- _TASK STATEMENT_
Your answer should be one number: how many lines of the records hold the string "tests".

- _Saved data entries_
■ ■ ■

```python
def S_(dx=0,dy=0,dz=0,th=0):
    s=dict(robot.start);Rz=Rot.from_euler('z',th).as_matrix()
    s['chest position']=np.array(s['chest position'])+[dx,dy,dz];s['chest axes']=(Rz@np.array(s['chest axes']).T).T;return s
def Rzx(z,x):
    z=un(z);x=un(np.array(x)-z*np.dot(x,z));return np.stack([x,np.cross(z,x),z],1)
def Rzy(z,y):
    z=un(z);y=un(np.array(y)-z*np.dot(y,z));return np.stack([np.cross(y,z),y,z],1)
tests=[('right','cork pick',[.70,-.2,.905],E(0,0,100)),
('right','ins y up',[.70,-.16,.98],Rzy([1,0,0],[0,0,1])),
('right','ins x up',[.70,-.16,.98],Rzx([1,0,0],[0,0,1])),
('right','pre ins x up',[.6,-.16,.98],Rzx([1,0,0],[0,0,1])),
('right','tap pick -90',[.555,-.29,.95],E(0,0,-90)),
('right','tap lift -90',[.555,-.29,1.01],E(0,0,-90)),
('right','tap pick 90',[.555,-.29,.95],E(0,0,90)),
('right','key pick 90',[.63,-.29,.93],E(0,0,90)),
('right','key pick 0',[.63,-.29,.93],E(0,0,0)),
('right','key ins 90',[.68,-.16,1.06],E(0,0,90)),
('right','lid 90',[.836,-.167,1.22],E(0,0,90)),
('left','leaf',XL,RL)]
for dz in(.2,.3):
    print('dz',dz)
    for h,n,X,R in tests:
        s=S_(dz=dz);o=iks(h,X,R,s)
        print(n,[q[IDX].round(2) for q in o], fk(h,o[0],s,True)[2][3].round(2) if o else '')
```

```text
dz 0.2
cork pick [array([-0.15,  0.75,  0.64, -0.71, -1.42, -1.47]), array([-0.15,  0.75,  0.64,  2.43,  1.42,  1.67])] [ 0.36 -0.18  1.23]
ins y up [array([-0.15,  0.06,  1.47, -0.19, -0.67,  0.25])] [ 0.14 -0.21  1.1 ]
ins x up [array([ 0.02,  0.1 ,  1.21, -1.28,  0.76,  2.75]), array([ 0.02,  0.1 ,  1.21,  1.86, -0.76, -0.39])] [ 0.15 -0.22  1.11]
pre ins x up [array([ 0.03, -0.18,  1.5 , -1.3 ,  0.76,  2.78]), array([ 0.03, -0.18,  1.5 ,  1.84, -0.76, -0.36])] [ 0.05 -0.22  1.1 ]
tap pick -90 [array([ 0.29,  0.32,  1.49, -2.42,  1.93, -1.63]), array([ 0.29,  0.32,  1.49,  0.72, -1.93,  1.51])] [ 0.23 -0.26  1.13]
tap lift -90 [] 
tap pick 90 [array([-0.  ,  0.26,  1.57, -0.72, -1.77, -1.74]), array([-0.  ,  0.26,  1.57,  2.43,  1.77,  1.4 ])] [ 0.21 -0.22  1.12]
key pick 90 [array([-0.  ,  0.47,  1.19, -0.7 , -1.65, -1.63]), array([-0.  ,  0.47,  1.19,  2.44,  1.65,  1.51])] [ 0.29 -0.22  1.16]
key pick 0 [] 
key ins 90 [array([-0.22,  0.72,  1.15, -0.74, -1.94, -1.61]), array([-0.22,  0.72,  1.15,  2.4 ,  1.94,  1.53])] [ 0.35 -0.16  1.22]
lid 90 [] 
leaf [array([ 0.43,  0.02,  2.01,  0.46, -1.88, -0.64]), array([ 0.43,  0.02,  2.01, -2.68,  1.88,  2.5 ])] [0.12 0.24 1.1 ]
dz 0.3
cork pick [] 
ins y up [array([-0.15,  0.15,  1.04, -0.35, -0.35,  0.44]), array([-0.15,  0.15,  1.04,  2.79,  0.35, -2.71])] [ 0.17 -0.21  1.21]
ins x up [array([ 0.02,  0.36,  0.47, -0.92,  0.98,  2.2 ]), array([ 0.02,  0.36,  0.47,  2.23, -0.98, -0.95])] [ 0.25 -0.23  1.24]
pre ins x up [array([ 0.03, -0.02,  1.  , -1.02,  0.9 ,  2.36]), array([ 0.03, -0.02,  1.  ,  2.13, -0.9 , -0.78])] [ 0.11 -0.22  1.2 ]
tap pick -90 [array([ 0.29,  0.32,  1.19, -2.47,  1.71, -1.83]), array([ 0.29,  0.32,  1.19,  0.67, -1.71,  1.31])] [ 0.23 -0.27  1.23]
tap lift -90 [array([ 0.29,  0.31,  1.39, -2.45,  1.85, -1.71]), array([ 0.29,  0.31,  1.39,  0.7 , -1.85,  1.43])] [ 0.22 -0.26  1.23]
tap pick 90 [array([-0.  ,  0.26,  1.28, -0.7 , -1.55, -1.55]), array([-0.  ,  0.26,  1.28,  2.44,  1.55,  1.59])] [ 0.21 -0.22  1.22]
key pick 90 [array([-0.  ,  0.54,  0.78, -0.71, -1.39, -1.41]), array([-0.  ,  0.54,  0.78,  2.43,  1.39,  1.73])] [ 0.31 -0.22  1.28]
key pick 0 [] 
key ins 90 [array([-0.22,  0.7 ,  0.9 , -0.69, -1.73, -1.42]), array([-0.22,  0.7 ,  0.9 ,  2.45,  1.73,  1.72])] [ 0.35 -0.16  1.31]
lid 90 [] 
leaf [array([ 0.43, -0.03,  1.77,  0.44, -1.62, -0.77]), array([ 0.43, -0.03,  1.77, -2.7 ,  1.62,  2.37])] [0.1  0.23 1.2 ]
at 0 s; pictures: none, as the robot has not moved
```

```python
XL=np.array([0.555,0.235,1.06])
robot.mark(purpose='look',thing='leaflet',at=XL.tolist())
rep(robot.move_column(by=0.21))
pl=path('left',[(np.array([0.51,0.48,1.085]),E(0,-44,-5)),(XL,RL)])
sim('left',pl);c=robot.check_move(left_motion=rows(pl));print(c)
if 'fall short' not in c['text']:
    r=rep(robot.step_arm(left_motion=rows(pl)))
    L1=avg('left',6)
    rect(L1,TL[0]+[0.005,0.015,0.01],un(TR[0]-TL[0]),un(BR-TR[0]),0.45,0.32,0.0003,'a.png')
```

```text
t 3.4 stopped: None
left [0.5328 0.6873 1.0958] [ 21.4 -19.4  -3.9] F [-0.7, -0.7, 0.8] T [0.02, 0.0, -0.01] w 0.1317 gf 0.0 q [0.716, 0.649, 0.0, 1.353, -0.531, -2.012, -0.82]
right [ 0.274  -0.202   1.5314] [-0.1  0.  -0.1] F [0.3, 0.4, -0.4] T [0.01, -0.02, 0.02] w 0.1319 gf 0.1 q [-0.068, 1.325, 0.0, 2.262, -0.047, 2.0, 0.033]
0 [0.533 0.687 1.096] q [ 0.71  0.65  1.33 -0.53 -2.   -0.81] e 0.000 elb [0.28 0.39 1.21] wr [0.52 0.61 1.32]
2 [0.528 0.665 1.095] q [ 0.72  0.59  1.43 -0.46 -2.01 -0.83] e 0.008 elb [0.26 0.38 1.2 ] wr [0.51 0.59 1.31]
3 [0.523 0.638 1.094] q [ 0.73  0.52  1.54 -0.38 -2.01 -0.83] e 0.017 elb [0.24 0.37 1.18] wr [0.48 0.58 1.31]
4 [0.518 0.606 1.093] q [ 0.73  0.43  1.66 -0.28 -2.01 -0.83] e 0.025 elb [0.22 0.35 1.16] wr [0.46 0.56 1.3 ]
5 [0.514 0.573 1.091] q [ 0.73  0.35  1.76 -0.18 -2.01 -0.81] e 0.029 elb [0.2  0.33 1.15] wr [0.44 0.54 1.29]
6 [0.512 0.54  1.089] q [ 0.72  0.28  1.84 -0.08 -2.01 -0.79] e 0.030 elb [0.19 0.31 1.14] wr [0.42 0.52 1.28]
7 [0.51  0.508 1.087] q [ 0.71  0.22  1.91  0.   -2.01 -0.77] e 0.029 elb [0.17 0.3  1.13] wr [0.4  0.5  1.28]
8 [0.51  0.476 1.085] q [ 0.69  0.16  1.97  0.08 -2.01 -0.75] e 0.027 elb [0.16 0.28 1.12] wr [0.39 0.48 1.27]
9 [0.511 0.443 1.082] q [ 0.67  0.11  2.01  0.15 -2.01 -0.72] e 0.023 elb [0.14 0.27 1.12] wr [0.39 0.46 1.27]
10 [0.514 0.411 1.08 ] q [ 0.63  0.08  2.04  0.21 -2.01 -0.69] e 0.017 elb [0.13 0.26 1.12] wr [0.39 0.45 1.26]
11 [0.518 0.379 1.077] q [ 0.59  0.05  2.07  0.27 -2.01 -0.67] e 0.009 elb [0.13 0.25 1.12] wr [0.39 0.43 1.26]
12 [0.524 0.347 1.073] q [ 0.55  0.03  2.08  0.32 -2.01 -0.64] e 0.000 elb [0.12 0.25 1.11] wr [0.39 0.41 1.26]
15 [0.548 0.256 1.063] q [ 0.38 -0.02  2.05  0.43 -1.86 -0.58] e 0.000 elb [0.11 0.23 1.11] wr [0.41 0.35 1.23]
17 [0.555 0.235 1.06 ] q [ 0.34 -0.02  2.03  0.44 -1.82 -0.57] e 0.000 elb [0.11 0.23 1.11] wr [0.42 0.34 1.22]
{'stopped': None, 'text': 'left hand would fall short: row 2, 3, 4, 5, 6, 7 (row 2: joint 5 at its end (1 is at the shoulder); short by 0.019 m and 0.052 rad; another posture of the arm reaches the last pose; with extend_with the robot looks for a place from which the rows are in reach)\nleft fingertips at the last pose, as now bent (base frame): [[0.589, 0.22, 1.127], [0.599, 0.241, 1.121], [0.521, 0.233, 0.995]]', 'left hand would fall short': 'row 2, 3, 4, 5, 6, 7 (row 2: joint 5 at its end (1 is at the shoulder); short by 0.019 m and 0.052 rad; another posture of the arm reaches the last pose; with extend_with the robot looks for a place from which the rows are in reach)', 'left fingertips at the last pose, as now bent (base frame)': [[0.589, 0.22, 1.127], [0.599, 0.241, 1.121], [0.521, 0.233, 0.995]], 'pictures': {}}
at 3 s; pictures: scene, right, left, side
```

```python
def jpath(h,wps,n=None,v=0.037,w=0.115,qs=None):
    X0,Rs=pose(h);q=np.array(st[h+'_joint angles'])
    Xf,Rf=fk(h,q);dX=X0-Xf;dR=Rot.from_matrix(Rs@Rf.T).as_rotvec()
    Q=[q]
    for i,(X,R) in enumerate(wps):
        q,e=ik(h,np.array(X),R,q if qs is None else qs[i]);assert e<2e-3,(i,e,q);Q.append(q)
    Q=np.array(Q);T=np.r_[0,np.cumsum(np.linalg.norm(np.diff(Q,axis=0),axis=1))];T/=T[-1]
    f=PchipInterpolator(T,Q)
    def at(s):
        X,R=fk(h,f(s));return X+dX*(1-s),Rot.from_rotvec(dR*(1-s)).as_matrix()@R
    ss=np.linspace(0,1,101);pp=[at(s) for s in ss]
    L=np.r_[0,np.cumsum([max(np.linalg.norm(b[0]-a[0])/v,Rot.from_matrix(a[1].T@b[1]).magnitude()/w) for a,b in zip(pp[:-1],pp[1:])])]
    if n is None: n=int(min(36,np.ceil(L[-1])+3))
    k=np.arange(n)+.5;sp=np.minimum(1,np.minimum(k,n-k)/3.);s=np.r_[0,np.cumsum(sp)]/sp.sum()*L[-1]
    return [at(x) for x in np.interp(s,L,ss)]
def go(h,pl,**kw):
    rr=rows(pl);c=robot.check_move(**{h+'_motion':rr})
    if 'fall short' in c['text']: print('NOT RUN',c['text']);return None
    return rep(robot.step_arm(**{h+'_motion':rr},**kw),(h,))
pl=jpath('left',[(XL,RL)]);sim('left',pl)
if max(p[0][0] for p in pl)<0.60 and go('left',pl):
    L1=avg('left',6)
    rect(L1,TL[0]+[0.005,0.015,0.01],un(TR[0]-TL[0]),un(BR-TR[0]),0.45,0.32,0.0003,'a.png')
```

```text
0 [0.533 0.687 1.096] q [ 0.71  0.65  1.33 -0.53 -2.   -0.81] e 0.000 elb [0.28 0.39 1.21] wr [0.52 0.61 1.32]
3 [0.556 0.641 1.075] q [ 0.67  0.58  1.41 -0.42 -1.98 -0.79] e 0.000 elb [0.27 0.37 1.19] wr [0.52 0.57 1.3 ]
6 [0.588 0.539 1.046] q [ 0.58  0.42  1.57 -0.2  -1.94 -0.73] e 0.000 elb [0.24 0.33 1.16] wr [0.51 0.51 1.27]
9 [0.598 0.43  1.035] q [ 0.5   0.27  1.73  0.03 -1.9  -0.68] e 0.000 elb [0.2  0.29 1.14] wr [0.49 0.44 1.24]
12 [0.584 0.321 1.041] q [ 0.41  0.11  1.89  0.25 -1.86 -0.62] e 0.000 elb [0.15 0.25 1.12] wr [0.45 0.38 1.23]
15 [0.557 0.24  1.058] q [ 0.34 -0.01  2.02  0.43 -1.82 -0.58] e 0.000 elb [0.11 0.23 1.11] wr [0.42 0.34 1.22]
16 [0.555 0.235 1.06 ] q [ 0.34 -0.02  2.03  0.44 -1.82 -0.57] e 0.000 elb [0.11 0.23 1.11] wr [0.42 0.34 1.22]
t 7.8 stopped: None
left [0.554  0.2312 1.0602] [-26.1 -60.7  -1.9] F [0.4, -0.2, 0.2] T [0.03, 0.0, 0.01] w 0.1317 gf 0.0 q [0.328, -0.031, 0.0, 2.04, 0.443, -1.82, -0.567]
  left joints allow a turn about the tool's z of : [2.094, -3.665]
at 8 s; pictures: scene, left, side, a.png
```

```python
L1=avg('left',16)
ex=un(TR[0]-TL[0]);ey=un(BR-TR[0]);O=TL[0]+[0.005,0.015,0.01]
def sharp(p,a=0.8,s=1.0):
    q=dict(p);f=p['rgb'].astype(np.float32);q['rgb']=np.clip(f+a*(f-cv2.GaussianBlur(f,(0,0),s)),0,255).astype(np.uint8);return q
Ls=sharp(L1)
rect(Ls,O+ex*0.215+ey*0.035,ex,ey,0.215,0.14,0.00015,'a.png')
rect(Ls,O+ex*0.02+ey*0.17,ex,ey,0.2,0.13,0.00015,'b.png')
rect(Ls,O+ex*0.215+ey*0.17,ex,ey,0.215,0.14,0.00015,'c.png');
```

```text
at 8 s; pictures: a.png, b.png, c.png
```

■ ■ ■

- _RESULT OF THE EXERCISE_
2